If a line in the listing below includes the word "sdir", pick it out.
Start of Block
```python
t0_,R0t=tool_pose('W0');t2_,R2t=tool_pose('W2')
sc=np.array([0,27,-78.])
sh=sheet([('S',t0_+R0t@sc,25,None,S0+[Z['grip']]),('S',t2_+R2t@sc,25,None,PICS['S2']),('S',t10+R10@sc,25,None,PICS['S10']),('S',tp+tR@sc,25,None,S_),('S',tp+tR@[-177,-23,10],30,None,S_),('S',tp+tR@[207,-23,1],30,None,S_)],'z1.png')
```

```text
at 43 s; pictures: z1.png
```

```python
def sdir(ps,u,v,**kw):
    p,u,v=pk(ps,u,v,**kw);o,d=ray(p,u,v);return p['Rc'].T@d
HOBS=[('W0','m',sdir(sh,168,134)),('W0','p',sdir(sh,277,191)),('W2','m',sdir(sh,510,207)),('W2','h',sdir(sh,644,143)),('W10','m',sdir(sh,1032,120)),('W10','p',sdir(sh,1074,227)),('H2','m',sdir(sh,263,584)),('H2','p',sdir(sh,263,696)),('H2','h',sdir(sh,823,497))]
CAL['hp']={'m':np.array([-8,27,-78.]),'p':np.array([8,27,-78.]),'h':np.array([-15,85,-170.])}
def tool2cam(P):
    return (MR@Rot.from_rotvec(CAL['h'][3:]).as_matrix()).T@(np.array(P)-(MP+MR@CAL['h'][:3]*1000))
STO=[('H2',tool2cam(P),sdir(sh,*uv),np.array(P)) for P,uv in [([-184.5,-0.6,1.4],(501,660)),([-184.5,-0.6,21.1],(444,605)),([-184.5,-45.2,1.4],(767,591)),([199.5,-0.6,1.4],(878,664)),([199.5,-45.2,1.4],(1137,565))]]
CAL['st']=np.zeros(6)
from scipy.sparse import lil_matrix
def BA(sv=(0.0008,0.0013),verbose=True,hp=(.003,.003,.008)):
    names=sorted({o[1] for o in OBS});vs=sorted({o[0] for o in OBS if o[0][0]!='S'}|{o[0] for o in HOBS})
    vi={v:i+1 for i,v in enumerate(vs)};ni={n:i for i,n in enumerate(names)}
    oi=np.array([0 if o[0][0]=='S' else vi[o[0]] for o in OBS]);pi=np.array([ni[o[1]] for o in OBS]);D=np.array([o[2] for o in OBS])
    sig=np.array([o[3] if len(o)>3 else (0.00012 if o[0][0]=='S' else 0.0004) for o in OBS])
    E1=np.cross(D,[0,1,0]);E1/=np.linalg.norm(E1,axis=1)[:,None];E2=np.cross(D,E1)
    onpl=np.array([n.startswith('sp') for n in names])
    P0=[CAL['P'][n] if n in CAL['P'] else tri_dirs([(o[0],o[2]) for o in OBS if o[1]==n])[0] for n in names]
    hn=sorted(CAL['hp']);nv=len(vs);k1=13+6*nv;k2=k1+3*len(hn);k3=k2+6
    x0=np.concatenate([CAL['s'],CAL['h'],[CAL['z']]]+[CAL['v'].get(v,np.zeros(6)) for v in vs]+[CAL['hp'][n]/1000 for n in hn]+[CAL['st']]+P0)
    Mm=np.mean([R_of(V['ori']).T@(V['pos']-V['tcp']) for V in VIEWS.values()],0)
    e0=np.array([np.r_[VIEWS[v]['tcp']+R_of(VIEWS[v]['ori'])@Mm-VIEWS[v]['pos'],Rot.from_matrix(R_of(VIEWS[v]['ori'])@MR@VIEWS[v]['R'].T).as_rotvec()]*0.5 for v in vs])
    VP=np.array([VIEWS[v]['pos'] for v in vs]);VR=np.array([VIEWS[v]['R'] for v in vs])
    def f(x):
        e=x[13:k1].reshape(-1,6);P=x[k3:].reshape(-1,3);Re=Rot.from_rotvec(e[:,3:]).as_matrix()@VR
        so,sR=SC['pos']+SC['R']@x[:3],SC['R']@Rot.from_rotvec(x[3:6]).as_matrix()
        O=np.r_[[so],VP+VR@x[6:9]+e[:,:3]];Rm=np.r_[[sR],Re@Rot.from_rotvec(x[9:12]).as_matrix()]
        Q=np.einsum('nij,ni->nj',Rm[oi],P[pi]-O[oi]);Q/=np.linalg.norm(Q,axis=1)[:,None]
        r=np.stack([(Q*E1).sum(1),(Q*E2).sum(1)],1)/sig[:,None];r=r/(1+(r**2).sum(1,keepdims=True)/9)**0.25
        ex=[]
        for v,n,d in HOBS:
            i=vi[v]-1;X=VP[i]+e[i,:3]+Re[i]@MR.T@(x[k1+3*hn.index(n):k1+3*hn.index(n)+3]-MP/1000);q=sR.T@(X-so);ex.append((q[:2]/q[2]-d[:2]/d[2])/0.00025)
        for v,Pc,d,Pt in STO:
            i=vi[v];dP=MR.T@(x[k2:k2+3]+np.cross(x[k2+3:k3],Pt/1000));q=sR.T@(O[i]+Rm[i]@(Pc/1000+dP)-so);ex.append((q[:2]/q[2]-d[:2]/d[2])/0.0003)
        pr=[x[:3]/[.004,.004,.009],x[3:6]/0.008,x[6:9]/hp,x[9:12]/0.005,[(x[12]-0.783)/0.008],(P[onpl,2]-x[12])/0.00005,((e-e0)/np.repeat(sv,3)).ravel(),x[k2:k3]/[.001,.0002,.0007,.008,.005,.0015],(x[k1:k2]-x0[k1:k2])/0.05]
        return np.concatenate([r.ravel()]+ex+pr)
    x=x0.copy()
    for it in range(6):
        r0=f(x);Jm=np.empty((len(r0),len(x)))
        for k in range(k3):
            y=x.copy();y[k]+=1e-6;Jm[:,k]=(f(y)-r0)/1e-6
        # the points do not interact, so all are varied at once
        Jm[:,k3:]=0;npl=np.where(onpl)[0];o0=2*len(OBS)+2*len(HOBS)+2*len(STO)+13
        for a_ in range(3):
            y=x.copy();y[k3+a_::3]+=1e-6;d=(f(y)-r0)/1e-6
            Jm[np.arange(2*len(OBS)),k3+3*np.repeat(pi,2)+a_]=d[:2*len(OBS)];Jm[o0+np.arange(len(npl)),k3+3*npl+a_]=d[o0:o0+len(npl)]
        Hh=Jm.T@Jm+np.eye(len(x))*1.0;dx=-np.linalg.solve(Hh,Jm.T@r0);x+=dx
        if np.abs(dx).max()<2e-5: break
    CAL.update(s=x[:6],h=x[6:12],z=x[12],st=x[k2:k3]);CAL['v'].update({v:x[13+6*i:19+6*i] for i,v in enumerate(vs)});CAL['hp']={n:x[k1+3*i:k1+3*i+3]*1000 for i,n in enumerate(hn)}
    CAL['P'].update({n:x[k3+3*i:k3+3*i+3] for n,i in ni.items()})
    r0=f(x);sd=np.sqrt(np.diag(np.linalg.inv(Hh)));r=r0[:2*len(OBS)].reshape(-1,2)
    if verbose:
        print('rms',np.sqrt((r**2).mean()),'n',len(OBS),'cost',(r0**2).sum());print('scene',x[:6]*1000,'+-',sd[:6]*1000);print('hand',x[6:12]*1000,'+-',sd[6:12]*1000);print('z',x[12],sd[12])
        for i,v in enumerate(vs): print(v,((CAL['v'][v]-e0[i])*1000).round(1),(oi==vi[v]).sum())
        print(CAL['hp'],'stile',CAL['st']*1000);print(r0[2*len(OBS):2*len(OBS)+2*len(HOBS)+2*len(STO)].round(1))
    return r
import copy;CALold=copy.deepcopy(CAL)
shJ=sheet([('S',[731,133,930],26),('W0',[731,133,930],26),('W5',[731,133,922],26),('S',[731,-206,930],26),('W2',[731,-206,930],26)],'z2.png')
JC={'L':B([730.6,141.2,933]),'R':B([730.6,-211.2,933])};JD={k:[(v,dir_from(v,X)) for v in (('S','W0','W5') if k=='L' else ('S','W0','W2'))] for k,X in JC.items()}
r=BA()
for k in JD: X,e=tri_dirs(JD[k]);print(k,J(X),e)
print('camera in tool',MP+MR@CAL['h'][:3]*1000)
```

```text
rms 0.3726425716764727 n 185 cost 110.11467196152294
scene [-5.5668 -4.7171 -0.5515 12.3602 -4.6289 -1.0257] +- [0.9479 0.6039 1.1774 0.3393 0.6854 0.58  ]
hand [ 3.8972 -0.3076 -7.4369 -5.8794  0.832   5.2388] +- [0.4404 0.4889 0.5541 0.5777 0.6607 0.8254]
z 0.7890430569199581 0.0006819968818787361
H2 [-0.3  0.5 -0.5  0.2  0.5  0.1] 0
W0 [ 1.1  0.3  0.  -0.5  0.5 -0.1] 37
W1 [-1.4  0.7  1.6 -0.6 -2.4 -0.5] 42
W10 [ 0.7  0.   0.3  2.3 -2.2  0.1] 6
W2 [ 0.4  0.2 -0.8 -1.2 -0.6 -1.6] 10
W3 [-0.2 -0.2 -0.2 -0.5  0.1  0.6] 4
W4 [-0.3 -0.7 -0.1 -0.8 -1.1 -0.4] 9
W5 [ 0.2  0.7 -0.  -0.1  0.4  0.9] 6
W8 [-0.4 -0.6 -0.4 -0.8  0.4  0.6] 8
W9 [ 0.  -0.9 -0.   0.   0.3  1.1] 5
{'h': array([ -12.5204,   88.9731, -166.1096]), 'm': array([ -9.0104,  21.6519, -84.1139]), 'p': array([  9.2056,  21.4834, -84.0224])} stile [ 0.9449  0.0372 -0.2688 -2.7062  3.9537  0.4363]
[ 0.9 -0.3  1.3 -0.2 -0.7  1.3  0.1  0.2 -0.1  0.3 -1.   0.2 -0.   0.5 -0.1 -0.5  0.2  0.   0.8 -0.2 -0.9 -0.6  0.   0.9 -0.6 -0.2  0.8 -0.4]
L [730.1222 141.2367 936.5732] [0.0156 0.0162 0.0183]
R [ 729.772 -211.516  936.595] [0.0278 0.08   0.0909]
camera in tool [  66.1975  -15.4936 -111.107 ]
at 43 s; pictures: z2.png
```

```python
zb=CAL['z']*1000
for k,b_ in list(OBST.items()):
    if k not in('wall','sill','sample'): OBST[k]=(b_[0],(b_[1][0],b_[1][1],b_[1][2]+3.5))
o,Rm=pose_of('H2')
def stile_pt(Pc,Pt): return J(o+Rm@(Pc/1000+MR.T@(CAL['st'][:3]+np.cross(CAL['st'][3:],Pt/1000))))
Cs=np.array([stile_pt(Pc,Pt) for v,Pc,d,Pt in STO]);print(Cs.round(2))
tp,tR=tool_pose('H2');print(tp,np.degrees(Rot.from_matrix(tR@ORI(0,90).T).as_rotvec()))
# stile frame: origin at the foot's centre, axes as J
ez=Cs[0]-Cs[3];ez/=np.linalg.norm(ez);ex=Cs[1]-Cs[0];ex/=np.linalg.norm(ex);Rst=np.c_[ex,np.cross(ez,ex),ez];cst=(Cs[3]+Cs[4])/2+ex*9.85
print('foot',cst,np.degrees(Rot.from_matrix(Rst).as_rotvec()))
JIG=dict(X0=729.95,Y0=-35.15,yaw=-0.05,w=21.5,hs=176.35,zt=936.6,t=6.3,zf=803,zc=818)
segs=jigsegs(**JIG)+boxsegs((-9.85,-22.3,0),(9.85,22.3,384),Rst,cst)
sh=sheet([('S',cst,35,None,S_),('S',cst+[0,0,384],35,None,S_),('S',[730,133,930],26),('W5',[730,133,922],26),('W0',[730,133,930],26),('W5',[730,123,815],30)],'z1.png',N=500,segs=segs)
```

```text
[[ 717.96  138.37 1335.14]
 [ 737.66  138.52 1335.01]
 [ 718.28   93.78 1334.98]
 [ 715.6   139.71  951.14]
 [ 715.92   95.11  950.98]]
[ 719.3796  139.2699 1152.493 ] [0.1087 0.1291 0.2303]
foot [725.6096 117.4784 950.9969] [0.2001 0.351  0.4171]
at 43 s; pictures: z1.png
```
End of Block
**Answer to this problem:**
def sdir(ps,u,v,**kw):
HOBS=[('W0','m',sdir(sh,168,134)),('W0','p',sdir(sh,277,191)),('W2','m',sdir(sh,510,207)),('W2','h',sdir(sh,644,143)),('W10','m',sdir(sh,1032,120)),('W10','p',sdir(sh,1074,227)),('H2','m',sdir(sh,263,584)),('H2','p',sdir(sh,263,696)),('H2','h',sdir(sh,823,497))]
STO=[('H2',tool2cam(P),sdir(sh,*uv),np.array(P)) for P,uv in [([-184.5,-0.6,1.4],(501,660)),([-184.5,-0.6,21.1],(444,605)),([-184.5,-45.2,1.4],(767,591)),([199.5,-0.6,1.4],(878,664)),([199.5,-45.2,1.4],(1137,565))]]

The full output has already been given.